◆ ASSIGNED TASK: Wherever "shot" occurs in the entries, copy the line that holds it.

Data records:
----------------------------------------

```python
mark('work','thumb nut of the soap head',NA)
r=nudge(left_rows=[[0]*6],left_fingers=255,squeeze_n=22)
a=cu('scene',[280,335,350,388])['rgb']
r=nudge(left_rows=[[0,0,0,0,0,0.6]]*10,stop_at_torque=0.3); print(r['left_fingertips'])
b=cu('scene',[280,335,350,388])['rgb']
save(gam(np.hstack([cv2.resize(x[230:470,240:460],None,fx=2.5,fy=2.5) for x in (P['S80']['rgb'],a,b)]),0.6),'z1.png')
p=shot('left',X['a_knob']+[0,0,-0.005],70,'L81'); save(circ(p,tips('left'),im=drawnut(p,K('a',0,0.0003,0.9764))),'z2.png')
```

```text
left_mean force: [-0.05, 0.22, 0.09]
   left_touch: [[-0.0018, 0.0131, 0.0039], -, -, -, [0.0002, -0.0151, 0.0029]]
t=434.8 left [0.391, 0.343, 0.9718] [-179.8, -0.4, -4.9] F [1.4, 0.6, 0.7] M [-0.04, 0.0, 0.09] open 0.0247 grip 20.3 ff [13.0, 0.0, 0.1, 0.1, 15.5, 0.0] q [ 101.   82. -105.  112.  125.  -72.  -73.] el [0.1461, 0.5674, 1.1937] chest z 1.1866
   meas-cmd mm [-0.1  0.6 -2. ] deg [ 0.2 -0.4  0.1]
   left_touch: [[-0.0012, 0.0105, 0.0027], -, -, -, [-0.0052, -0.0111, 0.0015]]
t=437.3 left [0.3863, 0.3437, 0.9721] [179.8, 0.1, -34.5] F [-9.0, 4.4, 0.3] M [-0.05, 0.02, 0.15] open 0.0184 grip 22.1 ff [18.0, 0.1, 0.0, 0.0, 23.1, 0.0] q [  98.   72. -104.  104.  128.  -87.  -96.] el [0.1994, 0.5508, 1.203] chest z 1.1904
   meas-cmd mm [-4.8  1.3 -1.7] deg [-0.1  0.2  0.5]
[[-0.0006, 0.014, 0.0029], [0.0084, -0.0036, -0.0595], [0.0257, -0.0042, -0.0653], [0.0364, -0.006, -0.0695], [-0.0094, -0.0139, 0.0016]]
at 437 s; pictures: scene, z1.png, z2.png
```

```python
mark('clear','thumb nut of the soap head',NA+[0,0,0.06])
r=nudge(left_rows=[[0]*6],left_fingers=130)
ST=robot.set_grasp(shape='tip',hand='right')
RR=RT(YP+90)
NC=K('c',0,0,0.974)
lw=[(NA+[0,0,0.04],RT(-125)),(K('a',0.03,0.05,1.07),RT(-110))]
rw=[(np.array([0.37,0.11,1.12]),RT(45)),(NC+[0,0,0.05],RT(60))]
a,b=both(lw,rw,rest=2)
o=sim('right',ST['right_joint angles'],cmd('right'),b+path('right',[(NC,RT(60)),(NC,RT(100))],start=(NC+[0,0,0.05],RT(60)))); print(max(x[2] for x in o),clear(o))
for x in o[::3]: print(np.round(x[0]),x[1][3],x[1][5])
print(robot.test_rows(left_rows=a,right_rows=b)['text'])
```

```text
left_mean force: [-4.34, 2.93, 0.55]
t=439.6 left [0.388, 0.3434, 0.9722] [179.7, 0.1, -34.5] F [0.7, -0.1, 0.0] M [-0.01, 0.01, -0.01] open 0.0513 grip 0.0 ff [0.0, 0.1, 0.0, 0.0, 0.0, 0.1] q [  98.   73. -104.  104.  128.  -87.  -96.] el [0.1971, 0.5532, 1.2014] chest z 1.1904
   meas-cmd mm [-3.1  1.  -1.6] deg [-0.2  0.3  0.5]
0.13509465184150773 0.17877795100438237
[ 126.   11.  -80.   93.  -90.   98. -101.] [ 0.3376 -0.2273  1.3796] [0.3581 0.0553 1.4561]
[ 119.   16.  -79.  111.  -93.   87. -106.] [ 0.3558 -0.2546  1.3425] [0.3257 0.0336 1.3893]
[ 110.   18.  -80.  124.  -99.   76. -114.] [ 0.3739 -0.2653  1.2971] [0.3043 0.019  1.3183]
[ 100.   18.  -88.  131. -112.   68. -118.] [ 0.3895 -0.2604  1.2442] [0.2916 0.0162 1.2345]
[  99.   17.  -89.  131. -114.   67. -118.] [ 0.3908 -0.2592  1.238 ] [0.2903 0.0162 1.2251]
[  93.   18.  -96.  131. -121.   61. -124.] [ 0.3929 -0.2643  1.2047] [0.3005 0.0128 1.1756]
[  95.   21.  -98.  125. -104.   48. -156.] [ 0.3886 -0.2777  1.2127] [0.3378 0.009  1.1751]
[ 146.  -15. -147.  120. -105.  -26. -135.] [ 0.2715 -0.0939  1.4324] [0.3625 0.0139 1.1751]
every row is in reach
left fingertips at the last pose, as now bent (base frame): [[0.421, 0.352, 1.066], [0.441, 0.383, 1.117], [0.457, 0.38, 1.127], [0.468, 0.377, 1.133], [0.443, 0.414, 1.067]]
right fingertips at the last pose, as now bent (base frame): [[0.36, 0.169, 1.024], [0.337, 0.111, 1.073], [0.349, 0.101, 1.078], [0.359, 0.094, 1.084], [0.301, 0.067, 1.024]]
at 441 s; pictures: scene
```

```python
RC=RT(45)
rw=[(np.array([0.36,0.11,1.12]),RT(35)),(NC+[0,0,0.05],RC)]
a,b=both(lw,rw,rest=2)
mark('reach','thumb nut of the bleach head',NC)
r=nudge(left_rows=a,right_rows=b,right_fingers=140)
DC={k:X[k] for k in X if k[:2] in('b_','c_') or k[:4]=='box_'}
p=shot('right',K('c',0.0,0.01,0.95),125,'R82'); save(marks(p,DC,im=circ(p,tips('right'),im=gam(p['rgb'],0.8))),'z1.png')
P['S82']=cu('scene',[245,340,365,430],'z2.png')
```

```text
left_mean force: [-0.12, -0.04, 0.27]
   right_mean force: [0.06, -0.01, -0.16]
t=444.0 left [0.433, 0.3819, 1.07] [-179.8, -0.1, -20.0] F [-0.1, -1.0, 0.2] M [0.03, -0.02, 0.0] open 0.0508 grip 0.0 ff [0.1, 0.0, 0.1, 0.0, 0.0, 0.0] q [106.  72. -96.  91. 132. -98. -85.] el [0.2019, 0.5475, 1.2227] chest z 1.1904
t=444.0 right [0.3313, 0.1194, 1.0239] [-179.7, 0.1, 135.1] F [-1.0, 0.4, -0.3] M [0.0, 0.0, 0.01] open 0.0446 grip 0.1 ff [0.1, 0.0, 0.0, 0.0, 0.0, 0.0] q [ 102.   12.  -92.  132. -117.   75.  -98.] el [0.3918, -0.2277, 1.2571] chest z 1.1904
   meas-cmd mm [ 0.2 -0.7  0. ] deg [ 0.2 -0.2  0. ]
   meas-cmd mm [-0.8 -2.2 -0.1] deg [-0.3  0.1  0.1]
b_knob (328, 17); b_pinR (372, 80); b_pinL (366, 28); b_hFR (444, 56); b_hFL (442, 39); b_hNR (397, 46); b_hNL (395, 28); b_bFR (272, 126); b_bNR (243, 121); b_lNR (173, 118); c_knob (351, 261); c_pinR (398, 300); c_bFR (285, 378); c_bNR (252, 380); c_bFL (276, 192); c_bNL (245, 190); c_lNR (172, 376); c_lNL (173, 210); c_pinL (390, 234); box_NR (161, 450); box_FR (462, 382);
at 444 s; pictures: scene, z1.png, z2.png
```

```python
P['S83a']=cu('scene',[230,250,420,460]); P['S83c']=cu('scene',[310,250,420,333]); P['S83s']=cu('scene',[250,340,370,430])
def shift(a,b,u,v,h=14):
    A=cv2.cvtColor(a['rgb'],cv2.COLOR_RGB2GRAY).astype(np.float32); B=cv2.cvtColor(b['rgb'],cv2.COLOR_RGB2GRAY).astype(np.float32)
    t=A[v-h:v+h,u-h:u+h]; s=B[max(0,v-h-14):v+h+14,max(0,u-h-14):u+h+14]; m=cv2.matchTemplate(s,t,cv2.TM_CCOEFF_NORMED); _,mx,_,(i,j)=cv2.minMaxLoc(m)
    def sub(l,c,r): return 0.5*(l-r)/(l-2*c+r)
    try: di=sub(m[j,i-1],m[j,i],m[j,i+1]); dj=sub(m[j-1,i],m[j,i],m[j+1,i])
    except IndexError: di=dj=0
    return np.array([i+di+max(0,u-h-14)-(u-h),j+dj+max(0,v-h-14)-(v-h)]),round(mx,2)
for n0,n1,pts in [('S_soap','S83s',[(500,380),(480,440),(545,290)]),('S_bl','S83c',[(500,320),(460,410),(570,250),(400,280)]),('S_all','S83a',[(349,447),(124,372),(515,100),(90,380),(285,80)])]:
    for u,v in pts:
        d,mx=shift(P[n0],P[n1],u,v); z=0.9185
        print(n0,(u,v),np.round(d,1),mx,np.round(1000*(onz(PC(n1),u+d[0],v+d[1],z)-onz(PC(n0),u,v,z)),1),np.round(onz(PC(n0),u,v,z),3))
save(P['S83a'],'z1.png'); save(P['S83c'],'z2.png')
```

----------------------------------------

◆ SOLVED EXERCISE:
p=shot('left',X['a_knob']+[0,0,-0.005],70,'L81'); save(circ(p,tips('left'),im=drawnut(p,K('a',0,0.0003,0.9764))),'z2.png')
p=shot('right',K('c',0.0,0.01,0.95),125,'R82'); save(marks(p,DC,im=circ(p,tips('right'),im=gam(p['rgb'],0.8))),'z1.png')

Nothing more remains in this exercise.